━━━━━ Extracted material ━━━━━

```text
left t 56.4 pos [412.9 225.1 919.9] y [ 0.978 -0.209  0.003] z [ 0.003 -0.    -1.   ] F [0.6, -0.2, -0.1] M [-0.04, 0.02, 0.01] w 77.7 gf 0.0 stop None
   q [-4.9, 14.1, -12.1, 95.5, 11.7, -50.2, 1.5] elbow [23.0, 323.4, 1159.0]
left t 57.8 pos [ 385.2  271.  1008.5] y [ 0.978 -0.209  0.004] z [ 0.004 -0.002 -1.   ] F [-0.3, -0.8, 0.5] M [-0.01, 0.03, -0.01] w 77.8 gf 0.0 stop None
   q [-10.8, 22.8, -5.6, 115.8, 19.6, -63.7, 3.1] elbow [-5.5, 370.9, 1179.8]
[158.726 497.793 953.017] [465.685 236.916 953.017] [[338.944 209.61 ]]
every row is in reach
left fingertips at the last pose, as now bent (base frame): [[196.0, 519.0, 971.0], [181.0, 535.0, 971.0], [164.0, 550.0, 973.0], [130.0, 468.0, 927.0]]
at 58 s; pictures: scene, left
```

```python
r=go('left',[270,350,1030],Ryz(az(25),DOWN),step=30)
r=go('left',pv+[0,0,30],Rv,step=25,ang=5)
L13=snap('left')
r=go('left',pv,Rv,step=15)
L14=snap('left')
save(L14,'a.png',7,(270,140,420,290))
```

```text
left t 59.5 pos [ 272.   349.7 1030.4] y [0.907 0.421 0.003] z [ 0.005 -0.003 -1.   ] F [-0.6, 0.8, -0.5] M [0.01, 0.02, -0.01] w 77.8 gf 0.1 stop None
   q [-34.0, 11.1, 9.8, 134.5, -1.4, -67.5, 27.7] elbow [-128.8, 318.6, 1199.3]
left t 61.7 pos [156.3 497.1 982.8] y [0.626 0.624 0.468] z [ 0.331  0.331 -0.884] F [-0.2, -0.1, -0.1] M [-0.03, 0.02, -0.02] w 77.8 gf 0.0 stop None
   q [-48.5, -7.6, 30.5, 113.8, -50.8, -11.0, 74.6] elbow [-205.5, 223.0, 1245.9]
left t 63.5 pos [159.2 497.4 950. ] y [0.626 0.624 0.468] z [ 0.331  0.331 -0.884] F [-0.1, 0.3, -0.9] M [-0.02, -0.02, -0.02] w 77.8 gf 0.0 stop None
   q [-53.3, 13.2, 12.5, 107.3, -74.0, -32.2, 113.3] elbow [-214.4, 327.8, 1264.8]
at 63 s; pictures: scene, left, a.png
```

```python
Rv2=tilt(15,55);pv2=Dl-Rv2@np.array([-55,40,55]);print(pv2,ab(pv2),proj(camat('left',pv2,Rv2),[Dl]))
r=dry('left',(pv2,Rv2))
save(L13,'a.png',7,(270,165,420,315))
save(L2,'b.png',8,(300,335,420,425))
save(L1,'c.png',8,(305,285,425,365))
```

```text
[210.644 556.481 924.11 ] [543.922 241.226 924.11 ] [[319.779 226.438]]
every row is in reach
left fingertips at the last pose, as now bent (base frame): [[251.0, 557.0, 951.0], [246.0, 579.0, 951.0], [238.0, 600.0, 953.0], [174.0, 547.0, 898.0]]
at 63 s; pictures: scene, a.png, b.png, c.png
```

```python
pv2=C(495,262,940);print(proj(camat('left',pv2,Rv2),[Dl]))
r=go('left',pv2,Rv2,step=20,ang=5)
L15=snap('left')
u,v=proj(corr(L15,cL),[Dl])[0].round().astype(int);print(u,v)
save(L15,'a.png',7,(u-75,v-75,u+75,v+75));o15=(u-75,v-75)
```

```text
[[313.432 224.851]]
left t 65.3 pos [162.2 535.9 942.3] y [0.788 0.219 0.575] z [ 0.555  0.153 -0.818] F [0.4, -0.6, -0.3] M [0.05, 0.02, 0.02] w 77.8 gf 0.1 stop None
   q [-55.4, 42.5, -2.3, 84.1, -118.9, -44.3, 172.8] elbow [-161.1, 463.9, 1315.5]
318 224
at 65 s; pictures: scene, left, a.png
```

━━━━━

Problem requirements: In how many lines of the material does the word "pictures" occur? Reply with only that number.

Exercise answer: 4